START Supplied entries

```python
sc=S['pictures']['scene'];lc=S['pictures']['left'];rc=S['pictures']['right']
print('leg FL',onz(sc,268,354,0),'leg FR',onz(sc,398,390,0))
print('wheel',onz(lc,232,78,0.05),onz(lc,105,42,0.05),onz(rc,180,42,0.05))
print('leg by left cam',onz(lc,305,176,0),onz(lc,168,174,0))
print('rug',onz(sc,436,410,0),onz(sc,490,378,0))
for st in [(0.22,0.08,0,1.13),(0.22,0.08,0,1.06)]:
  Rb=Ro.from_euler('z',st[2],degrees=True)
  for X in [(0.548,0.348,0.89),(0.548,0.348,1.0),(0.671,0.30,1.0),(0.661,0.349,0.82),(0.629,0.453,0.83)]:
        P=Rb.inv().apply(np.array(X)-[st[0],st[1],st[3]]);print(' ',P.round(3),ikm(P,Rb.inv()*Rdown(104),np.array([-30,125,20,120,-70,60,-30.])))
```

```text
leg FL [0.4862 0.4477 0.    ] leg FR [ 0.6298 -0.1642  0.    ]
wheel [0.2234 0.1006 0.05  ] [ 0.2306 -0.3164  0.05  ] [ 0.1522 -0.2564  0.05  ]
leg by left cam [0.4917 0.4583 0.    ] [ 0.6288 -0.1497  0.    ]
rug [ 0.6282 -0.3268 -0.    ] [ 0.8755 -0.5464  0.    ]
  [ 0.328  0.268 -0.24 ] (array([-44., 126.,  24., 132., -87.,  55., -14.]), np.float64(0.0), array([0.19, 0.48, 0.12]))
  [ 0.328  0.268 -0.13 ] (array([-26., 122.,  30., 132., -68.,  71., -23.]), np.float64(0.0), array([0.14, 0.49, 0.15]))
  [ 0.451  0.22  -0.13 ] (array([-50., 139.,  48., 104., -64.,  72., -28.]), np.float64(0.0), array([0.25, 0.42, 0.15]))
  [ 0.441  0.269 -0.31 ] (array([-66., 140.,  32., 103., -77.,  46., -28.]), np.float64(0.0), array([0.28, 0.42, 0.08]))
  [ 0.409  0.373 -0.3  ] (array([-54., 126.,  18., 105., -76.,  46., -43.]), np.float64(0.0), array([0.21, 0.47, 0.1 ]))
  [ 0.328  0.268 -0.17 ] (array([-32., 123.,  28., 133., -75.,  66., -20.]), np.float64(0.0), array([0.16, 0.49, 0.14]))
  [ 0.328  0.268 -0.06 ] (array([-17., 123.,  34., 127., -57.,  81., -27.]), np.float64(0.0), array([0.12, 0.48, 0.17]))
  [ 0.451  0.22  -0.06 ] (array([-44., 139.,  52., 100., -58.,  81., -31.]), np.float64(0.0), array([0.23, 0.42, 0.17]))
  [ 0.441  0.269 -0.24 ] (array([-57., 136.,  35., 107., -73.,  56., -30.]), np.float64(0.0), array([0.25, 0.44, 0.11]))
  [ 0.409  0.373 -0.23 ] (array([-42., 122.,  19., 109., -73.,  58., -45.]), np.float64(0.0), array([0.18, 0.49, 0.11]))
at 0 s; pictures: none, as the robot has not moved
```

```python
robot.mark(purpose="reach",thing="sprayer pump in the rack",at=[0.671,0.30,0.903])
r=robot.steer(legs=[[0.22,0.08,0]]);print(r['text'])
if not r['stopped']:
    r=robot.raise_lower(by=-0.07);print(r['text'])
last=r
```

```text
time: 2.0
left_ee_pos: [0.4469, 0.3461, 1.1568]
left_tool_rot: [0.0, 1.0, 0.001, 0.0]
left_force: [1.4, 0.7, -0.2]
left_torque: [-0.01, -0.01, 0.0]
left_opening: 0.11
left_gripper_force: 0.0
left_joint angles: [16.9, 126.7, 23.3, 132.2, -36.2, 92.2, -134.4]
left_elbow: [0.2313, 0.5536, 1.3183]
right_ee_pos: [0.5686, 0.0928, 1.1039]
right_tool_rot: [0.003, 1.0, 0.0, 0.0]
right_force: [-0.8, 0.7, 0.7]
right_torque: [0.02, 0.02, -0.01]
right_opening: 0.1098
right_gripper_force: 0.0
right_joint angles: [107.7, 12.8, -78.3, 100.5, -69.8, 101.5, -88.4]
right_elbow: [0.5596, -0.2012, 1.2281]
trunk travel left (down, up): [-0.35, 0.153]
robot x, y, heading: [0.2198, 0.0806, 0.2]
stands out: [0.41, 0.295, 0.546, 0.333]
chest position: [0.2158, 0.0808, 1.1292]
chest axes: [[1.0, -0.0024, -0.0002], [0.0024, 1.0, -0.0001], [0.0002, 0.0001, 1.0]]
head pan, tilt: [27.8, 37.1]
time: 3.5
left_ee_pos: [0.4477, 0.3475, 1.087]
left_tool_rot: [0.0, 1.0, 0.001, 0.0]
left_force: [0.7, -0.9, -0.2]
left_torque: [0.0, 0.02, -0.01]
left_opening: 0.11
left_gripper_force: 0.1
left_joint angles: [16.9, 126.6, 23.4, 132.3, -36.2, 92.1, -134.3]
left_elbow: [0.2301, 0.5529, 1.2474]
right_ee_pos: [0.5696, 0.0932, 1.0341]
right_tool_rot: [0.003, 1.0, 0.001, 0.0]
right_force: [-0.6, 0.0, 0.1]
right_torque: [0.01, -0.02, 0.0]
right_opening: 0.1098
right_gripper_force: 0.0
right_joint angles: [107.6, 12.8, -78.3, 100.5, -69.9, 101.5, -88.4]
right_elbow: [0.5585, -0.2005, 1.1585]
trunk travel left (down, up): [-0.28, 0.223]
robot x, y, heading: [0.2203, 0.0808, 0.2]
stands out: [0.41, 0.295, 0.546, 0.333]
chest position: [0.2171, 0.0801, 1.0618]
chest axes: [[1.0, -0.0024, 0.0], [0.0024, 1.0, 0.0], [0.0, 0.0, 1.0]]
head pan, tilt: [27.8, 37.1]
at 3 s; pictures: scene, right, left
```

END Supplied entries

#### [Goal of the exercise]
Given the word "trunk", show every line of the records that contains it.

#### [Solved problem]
trunk travel left (down, up): [-0.35, 0.153]
trunk travel left (down, up): [-0.28, 0.223]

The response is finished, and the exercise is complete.